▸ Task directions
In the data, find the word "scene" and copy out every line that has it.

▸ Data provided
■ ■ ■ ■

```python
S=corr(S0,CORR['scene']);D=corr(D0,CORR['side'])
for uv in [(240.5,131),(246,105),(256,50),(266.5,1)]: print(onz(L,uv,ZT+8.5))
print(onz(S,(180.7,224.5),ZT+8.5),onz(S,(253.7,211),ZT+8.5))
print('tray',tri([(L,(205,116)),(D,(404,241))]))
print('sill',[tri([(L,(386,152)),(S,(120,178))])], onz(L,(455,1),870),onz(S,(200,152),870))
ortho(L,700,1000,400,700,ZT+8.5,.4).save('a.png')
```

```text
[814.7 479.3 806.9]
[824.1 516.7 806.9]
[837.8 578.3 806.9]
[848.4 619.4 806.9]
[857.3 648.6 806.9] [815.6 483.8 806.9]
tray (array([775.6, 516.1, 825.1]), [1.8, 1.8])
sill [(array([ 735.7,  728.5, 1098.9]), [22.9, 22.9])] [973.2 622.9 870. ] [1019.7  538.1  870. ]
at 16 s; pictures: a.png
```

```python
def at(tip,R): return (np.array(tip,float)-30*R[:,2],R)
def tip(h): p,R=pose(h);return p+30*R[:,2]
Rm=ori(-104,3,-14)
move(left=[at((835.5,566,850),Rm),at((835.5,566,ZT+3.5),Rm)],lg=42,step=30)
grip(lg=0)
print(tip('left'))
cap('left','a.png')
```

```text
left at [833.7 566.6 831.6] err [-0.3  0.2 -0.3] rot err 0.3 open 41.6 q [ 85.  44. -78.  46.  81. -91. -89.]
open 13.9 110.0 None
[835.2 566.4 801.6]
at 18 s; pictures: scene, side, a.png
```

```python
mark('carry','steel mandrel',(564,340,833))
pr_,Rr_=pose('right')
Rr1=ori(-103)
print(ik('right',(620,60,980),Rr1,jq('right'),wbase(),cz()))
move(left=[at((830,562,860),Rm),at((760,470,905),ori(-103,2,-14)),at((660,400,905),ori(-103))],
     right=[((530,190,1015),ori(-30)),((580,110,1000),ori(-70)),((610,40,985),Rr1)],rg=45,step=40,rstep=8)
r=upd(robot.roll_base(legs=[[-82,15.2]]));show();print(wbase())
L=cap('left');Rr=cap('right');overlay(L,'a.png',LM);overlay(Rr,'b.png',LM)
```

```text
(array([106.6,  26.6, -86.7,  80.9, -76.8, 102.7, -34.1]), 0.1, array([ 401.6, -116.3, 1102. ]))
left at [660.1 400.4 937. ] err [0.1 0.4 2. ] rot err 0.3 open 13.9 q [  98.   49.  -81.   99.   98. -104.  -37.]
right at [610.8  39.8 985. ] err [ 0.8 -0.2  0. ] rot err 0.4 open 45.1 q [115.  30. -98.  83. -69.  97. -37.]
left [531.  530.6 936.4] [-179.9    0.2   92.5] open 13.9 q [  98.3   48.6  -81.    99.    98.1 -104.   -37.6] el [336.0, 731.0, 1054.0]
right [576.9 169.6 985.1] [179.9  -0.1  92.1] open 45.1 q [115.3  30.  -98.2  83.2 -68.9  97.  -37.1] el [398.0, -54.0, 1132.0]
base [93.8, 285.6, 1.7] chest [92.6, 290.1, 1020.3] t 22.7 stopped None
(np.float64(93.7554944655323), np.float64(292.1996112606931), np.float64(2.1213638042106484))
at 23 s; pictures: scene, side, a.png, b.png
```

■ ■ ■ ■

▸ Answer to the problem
S=corr(S0,CORR['scene']);D=corr(D0,CORR['side'])
at 18 s; pictures: scene, side, a.png
at 23 s; pictures: scene, side, a.png, b.png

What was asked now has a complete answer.